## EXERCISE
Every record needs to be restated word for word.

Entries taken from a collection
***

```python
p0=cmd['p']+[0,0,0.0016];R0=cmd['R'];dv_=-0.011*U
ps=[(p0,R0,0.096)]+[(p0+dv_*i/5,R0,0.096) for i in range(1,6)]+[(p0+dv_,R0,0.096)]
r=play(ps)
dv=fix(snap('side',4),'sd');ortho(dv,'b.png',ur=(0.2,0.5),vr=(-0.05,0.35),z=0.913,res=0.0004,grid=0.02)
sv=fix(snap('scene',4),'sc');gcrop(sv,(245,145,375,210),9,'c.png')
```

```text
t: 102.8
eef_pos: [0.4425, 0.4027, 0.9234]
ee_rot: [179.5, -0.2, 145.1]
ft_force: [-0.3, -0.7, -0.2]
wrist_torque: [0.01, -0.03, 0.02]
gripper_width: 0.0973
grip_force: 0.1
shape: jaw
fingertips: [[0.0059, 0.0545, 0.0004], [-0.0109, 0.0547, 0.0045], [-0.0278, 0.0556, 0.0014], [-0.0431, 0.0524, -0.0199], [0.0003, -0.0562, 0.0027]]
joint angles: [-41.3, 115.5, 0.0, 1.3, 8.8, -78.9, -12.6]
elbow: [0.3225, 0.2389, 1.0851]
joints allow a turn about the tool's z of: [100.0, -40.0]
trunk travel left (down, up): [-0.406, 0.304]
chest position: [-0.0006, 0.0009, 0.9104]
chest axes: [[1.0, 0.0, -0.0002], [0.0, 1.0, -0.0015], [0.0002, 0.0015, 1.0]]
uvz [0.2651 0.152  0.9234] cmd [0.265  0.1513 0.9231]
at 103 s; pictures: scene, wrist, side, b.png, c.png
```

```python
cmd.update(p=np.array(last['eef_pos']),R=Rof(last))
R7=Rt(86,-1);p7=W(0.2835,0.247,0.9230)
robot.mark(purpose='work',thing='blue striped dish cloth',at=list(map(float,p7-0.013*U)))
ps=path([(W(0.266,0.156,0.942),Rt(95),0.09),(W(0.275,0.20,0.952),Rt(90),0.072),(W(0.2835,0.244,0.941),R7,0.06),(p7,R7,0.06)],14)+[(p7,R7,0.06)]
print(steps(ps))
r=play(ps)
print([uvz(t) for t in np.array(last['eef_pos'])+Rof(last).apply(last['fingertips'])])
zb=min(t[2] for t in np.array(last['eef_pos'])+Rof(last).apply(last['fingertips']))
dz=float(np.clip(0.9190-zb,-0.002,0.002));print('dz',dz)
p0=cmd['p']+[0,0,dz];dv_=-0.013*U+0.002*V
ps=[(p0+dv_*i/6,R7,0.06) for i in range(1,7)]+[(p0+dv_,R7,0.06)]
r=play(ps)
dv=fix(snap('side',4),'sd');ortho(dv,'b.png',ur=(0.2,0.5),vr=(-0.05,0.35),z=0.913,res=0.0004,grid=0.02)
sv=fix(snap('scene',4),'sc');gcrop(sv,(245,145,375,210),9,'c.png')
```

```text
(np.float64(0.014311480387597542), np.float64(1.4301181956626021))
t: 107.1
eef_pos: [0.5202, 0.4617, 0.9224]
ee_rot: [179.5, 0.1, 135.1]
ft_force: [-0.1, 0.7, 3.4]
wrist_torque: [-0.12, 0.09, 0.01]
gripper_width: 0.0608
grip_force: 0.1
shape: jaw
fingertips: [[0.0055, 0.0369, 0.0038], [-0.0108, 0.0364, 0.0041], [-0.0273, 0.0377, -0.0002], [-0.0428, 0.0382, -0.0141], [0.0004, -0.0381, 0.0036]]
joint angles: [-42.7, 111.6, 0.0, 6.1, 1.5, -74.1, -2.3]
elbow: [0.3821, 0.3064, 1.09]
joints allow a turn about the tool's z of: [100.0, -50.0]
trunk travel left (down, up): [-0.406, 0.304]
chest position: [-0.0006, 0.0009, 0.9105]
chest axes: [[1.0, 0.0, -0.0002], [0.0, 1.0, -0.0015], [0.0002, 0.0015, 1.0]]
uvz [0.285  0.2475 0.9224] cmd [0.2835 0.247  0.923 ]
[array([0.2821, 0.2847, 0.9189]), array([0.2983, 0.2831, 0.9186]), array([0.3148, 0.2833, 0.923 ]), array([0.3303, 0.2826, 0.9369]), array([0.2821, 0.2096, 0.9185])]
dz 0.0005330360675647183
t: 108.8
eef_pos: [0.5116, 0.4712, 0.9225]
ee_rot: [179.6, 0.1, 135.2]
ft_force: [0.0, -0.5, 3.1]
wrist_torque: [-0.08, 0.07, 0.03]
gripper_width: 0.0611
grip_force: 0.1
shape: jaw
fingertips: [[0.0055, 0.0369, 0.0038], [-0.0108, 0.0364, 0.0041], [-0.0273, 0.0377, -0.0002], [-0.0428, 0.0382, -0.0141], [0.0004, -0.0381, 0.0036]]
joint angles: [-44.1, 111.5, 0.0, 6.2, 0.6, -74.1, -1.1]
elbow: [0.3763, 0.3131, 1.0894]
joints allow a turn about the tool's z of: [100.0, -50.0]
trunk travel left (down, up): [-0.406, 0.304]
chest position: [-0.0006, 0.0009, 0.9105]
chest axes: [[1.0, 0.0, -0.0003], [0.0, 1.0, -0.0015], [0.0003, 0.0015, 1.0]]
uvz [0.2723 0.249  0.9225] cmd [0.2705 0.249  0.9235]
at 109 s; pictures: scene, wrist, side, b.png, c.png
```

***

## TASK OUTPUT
```python
p0=cmd['p']+[0,0,0.0016];R0=cmd['R'];dv_=-0.011*U
ps=[(p0,R0,0.096)]+[(p0+dv_*i/5,R0,0.096) for i in range(1,6)]+[(p0+dv_,R0,0.096)]
r=play(ps)
dv=fix(snap('side',4),'sd');ortho(dv,'b.png',ur=(0.2,0.5),vr=(-0.05,0.35),z=0.913,res=0.0004,grid=0.02)
sv=fix(snap('scene',4),'sc');gcrop(sv,(245,145,375,210),9,'c.png')
```

```text
t: 102.8
eef_pos: [0.4425, 0.4027, 0.9234]
ee_rot: [179.5, -0.2, 145.1]
ft_force: [-0.3, -0.7, -0.2]
wrist_torque: [0.01, -0.03, 0.02]
gripper_width: 0.0973
grip_force: 0.1
shape: jaw
fingertips: [[0.0059, 0.0545, 0.0004], [-0.0109, 0.0547, 0.0045], [-0.0278, 0.0556, 0.0014], [-0.0431, 0.0524, -0.0199], [0.0003, -0.0562, 0.0027]]
joint angles: [-41.3, 115.5, 0.0, 1.3, 8.8, -78.9, -12.6]
elbow: [0.3225, 0.2389, 1.0851]
joints allow a turn about the tool's z of: [100.0, -40.0]
trunk travel left (down, up): [-0.406, 0.304]
chest position: [-0.0006, 0.0009, 0.9104]
chest axes: [[1.0, 0.0, -0.0002], [0.0, 1.0, -0.0015], [0.0002, 0.0015, 1.0]]
uvz [0.2651 0.152  0.9234] cmd [0.265  0.1513 0.9231]
at 103 s; pictures: scene, wrist, side, b.png, c.png
```

```python
cmd.update(p=np.array(last['eef_pos']),R=Rof(last))
R7=Rt(86,-1);p7=W(0.2835,0.247,0.9230)
robot.mark(purpose='work',thing='blue striped dish cloth',at=list(map(float,p7-0.013*U)))
ps=path([(W(0.266,0.156,0.942),Rt(95),0.09),(W(0.275,0.20,0.952),Rt(90),0.072),(W(0.2835,0.244,0.941),R7,0.06),(p7,R7,0.06)],14)+[(p7,R7,0.06)]
print(steps(ps))
r=play(ps)
print([uvz(t) for t in np.array(last['eef_pos'])+Rof(last).apply(last['fingertips'])])
zb=min(t[2] for t in np.array(last['eef_pos'])+Rof(last).apply(last['fingertips']))
dz=float(np.clip(0.9190-zb,-0.002,0.002));print('dz',dz)
p0=cmd['p']+[0,0,dz];dv_=-0.013*U+0.002*V
ps=[(p0+dv_*i/6,R7,0.06) for i in range(1,7)]+[(p0+dv_,R7,0.06)]
r=play(ps)
dv=fix(snap('side',4),'sd');ortho(dv,'b.png',ur=(0.2,0.5),vr=(-0.05,0.35),z=0.913,res=0.0004,grid=0.02)
sv=fix(snap('scene',4),'sc');gcrop(sv,(245,145,375,210),9,'c.png')
```

```text
(np.float64(0.014311480387597542), np.float64(1.4301181956626021))
t: 107.1
eef_pos: [0.5202, 0.4617, 0.9224]
ee_rot: [179.5, 0.1, 135.1]
ft_force: [-0.1, 0.7, 3.4]
wrist_torque: [-0.12, 0.09, 0.01]
gripper_width: 0.0608
grip_force: 0.1
shape: jaw
fingertips: [[0.0055, 0.0369, 0.0038], [-0.0108, 0.0364, 0.0041], [-0.0273, 0.0377, -0.0002], [-0.0428, 0.0382, -0.0141], [0.0004, -0.0381, 0.0036]]
joint angles: [-42.7, 111.6, 0.0, 6.1, 1.5, -74.1, -2.3]
elbow: [0.3821, 0.3064, 1.09]
joints allow a turn about the tool's z of: [100.0, -50.0]
trunk travel left (down, up): [-0.406, 0.304]
chest position: [-0.0006, 0.0009, 0.9105]
chest axes: [[1.0, 0.0, -0.0002], [0.0, 1.0, -0.0015], [0.0002, 0.0015, 1.0]]
uvz [0.285  0.2475 0.9224] cmd [0.2835 0.247  0.923 ]
[array([0.2821, 0.2847, 0.9189]), array([0.2983, 0.2831, 0.9186]), array([0.3148, 0.2833, 0.923 ]), array([0.3303, 0.2826, 0.9369]), array([0.2821, 0.2096, 0.9185])]
dz 0.0005330360675647183
t: 108.8
eef_pos: [0.5116, 0.4712, 0.9225]
ee_rot: [179.6, 0.1, 135.2]
ft_force: [0.0, -0.5, 3.1]
wrist_torque: [-0.08, 0.07, 0.03]
gripper_width: 0.0611
grip_force: 0.1
shape: jaw
fingertips: [[0.0055, 0.0369, 0.0038], [-0.0108, 0.0364, 0.0041], [-0.0273, 0.0377, -0.0002], [-0.0428, 0.0382, -0.0141], [0.0004, -0.0381, 0.0036]]
joint angles: [-44.1, 111.5, 0.0, 6.2, 0.6, -74.1, -1.1]
elbow: [0.3763, 0.3131, 1.0894]
joints allow a turn about the tool's z of: [100.0, -50.0]
trunk travel left (down, up): [-0.406, 0.304]
chest position: [-0.0006, 0.0009, 0.9105]
chest axes: [[1.0, 0.0, -0.0003], [0.0, 1.0, -0.0015], [0.0003, 0.0015, 1.0]]
uvz [0.2723 0.249  0.9225] cmd [0.2705 0.249  0.9235]
at 109 s; pictures: scene, wrist, side, b.png, c.png
```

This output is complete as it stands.